The main character in India-born Vandana Singh's story “Entanglement” (bizarrely called a novella by Dozois, even though it's 33 pages long) is likewise haunted by “old world”-style family:

Her grandfather died during her freshman year of high school. He was the one who had given her her Inuk name, Enuusiq, after his long-dead older brother, so that he would live again in her name. The name held her soul, her atiq. “Enuusiq,” she whispered now, trying it on.

Perhaps predictably (although there have been years where it very conspicuously didn't happen), the best stories in this anthology are by some of the oldest, most experienced hands – in this case, Michael Swanwick and Nancy Kress, and in this case both writing “First Encounter” tales with decidedly dark humor edges, Swanwick in “Passage of Earth” about creatures that look like monsters:

“The body is bluntly tapered at each end, and somewhat depressed posteriorly. The ventral side is flattened and paler than the dorsal surface. There's a tripartite beak-like structure at one end, I'm guessing this is the mouth, and what must be an anus at the other. Near the beak are five swellings from which extend stiff, bone-like structures – mandibles, maybe? I'll tell you, though, they look more like tools. This one might almost be a wrench, and over here a pair of grippers. They seem awfully specialized for an intelligent creature ...”

… and Kress, in “Yesterday's Kin” (which does more in 70 pages than most science fiction novels can do in 570), about seemingly benign aliens who of course turn out to be much more problematic:

Contact was immediate, in robotic voices that were clearly mechanical, and in halting English that improved almost immediately. The aliens, dubbed by the press “Denebs” because their ship cam from the general direction of that bright, blue-white star, were friendly. The xenophiles looked smugly triumphant.
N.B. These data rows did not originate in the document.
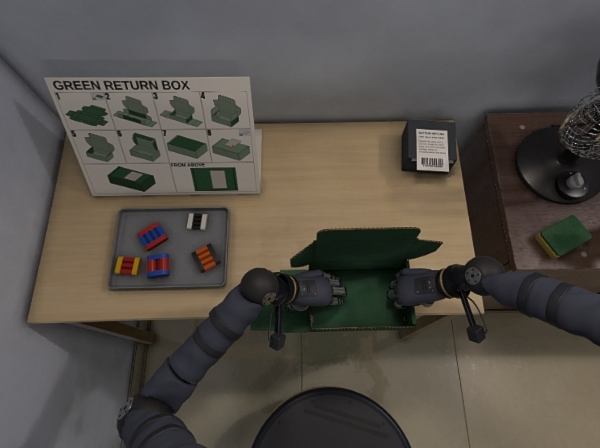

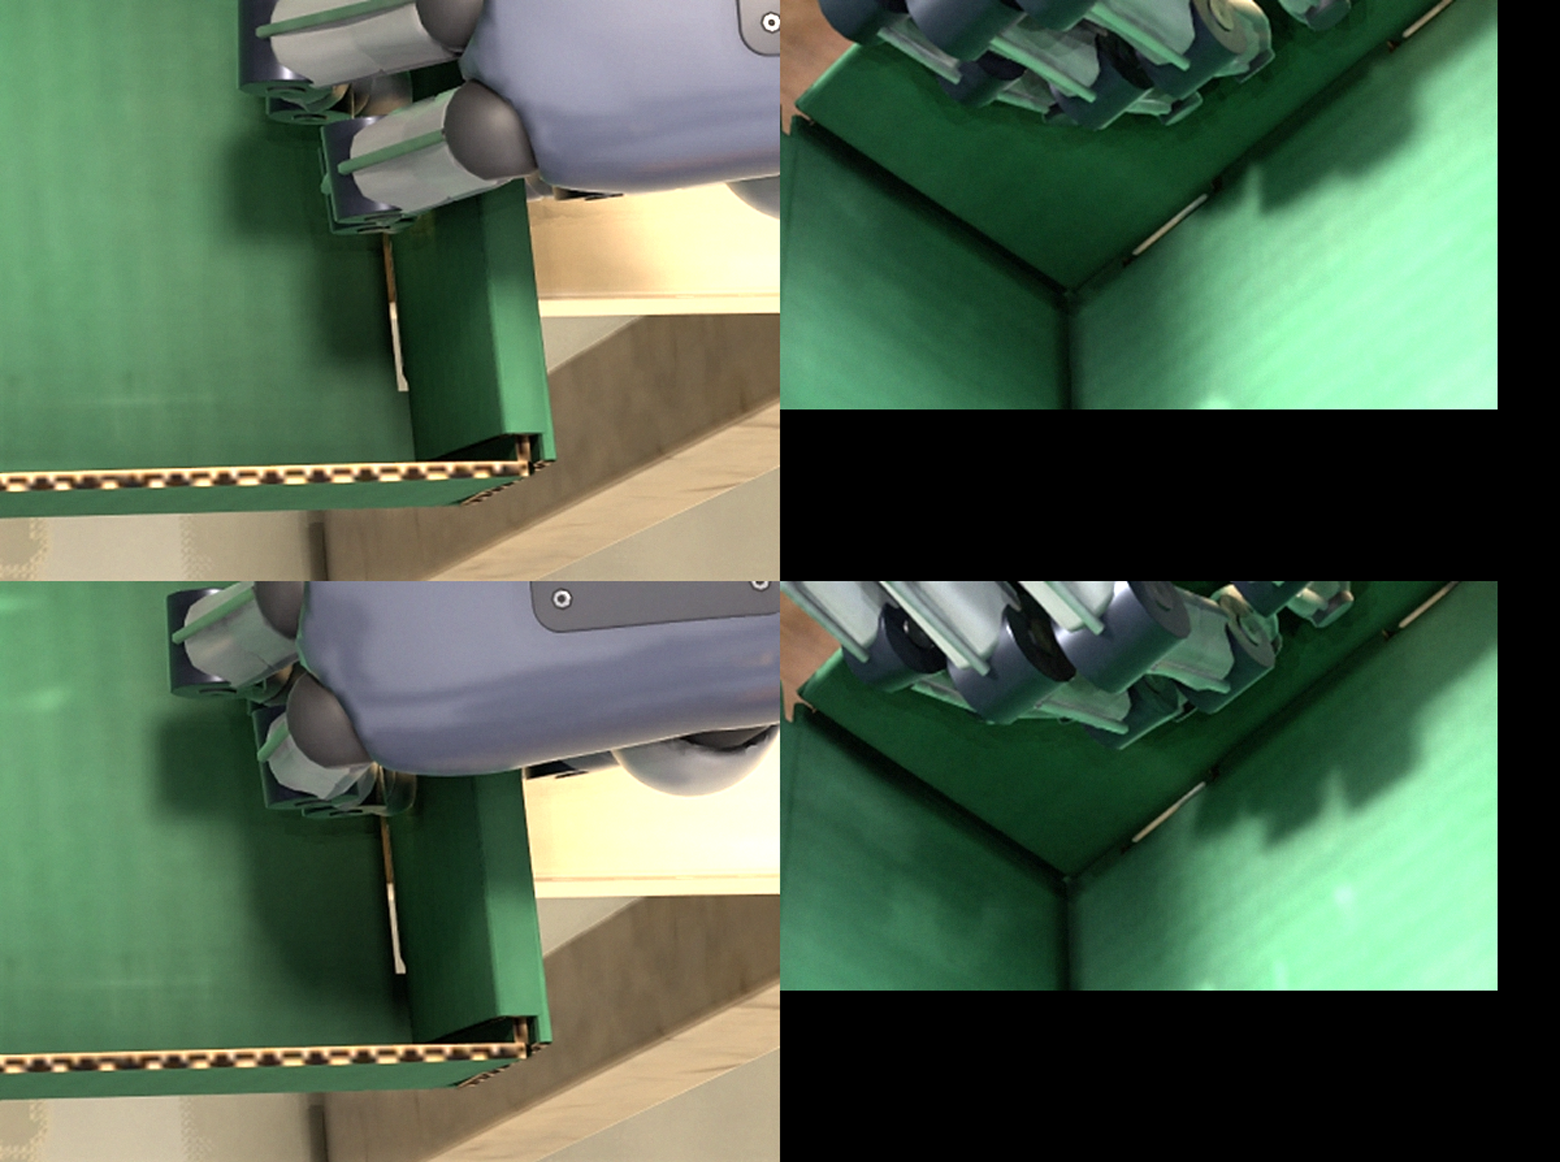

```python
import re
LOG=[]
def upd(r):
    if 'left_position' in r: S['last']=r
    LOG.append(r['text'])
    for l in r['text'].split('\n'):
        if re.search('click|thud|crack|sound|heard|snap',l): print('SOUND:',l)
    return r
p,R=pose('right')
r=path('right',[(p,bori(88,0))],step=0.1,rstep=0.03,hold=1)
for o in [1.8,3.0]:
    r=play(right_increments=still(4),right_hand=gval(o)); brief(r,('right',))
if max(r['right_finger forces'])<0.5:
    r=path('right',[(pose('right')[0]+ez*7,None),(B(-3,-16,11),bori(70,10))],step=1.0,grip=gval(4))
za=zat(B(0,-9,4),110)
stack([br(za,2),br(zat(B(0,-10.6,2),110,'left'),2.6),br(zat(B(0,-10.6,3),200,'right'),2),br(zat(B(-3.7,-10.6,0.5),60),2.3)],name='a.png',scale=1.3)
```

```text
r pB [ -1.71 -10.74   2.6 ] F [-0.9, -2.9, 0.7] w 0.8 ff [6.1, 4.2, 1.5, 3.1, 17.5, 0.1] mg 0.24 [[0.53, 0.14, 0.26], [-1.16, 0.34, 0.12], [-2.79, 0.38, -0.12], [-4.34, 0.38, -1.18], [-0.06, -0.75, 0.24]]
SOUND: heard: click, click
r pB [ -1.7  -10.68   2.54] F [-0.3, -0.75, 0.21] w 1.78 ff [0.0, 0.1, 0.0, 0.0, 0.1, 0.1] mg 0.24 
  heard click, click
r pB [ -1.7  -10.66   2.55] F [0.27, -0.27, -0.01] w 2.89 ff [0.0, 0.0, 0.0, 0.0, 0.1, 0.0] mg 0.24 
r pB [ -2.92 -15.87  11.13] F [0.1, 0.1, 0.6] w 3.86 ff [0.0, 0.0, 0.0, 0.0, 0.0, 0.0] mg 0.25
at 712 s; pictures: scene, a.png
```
The xenophobes disbelieved the friendliness and bided their time. The aliens spent two months talking to the United Nations. They were reassuring; this was a peace mission. They were also reticent. Voice communication only, and through machines. They would not show themselves: “Not now. We wait.” They would not visit the International Space Station, nor permit humans to visit their ship. They identified their planet, and astronomers found it once they knew where to look, by the faintly eclipsed light from its orange-dwarf star. The planet was in the star's habitable zone, slightly larger than Earth but less dense, water present. It was nowhere near Deneb, but the name stuck.

This volume has three dozen visions to explore, and thanks to Dozois' practice of offering hundreds of URLs and contact details for all of the various publishing venues he haunts for good stuff, the potentials for discovery are multiplied and multiplied. These are volume to treasure and re-consult as each new one appears and subtly alters the landscape Dozois has been tending for so many years.